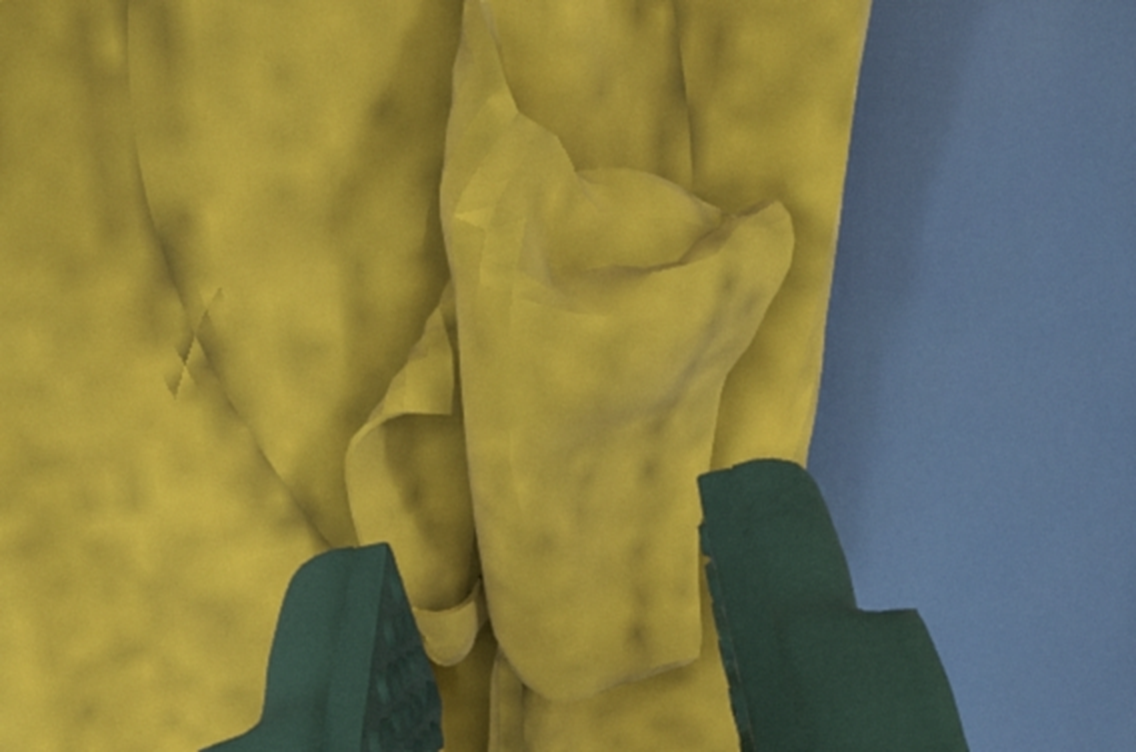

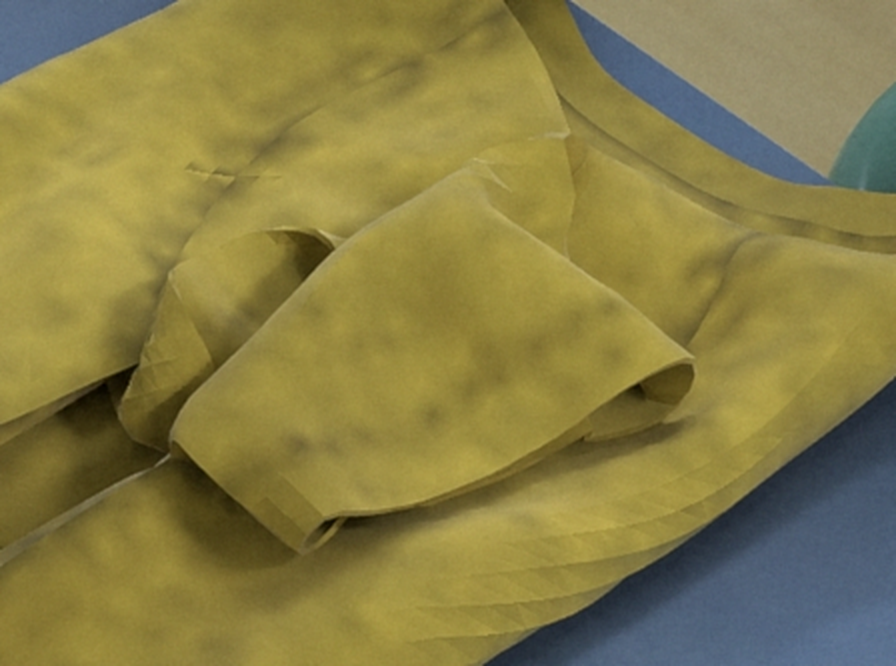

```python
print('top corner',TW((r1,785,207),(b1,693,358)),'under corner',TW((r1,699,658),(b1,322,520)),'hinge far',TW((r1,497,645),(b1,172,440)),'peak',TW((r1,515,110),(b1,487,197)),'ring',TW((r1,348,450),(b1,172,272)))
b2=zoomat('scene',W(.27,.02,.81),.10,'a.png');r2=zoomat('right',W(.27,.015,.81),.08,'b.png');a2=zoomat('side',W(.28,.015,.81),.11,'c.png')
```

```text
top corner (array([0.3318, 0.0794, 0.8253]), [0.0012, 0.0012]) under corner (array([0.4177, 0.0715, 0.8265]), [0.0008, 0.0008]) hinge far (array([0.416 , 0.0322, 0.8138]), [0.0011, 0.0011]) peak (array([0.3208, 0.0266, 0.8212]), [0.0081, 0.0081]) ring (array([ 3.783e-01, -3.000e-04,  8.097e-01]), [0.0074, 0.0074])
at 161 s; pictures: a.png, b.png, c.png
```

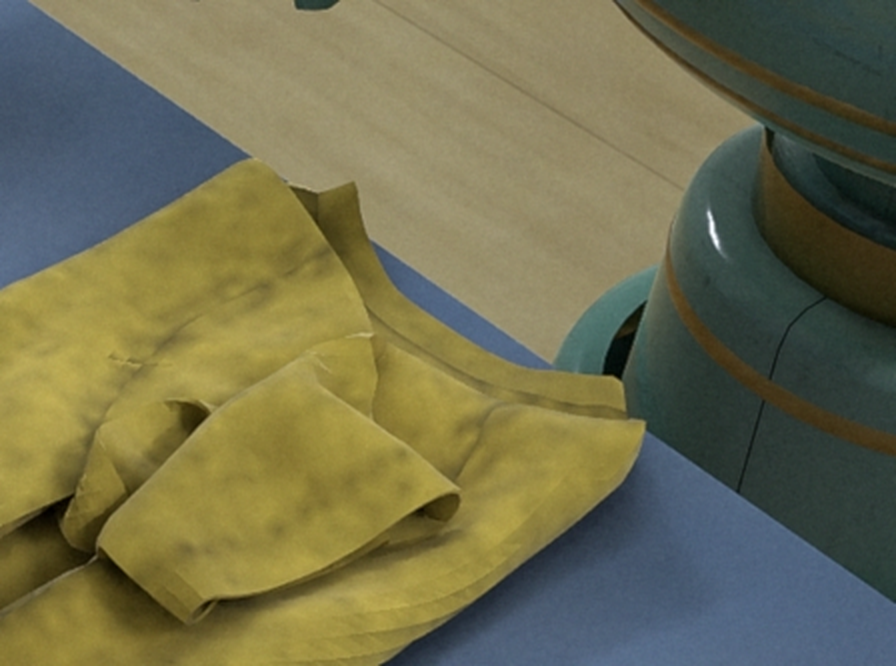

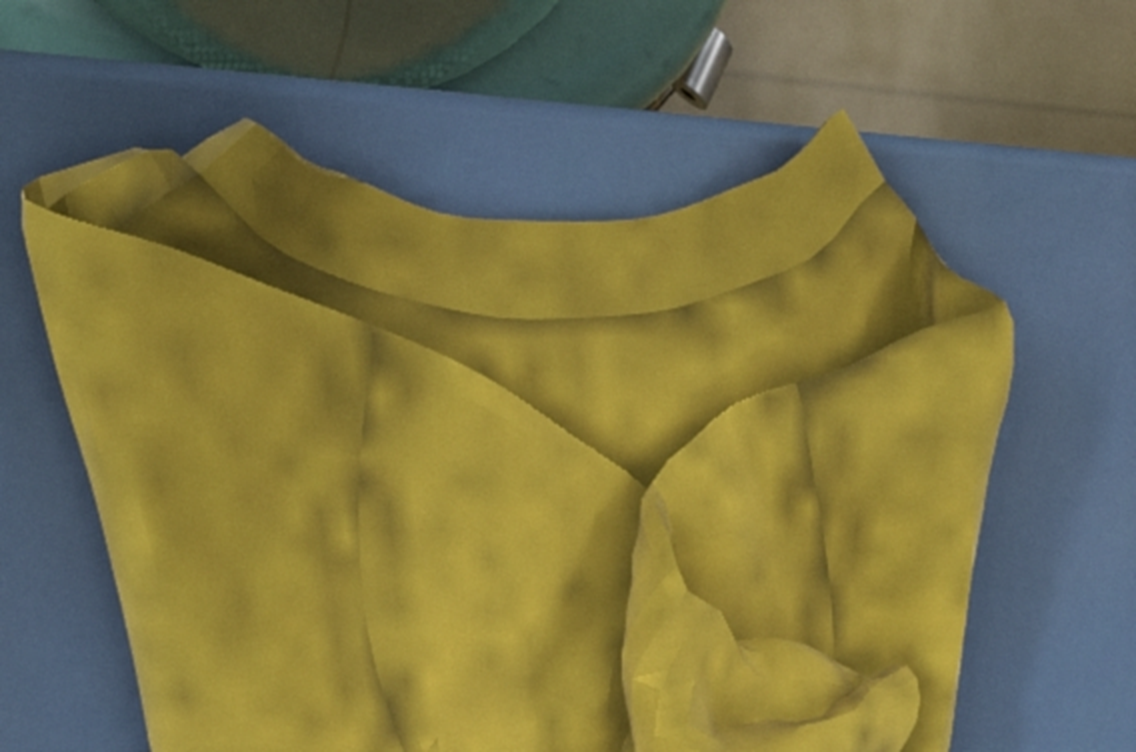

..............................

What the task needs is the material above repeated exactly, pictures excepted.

```python
print('top corner',TW((r1,785,207),(b1,693,358)),'under corner',TW((r1,699,658),(b1,322,520)),'hinge far',TW((r1,497,645),(b1,172,440)),'peak',TW((r1,515,110),(b1,487,197)),'ring',TW((r1,348,450),(b1,172,272)))
b2=zoomat('scene',W(.27,.02,.81),.10,'a.png');r2=zoomat('right',W(.27,.015,.81),.08,'b.png');a2=zoomat('side',W(.28,.015,.81),.11,'c.png')
```

```text
top corner (array([0.3318, 0.0794, 0.8253]), [0.0012, 0.0012]) under corner (array([0.4177, 0.0715, 0.8265]), [0.0008, 0.0008]) hinge far (array([0.416 , 0.0322, 0.8138]), [0.0011, 0.0011]) peak (array([0.3208, 0.0266, 0.8212]), [0.0081, 0.0081]) ring (array([ 3.783e-01, -3.000e-04,  8.097e-01]), [0.0074, 0.0074])
at 161 s; pictures: a.png, b.png, c.png
```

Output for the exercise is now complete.